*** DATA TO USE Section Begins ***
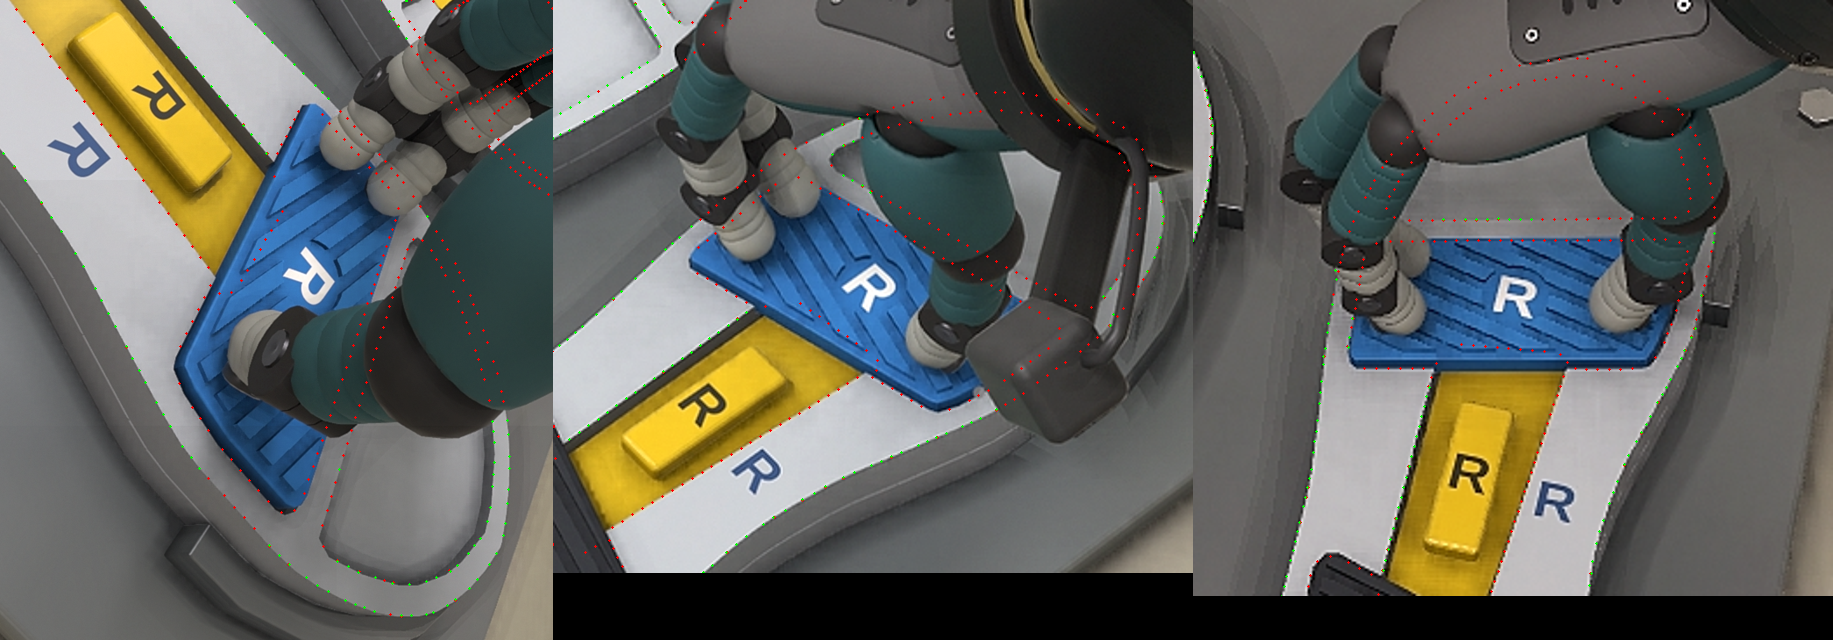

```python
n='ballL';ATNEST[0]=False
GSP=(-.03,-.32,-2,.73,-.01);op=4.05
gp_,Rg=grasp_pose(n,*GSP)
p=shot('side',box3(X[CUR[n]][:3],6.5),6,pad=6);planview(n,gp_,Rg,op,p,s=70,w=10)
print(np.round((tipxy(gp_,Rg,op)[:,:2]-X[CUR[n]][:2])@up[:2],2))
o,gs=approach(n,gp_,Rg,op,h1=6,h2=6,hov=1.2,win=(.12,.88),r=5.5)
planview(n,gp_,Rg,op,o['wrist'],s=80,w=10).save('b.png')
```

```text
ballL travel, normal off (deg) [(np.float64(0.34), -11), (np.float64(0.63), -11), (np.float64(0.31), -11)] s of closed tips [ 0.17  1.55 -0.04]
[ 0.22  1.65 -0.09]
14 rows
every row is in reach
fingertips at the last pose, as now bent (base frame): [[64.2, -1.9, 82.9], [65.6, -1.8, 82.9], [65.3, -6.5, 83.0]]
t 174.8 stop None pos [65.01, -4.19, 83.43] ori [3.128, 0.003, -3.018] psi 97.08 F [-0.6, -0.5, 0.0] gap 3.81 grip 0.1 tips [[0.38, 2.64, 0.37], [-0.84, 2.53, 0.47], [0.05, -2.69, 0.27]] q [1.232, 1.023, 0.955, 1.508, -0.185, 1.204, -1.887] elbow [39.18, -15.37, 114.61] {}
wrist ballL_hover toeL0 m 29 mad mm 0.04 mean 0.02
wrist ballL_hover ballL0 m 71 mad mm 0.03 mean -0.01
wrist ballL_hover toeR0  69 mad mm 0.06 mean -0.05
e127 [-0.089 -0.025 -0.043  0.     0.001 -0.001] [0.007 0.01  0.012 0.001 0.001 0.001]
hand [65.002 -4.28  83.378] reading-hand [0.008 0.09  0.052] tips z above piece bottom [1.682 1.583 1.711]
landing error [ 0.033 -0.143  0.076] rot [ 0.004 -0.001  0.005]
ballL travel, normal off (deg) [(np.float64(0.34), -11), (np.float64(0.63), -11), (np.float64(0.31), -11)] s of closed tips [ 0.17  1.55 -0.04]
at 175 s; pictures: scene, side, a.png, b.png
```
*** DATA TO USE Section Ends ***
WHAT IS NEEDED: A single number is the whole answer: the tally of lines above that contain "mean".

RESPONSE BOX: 3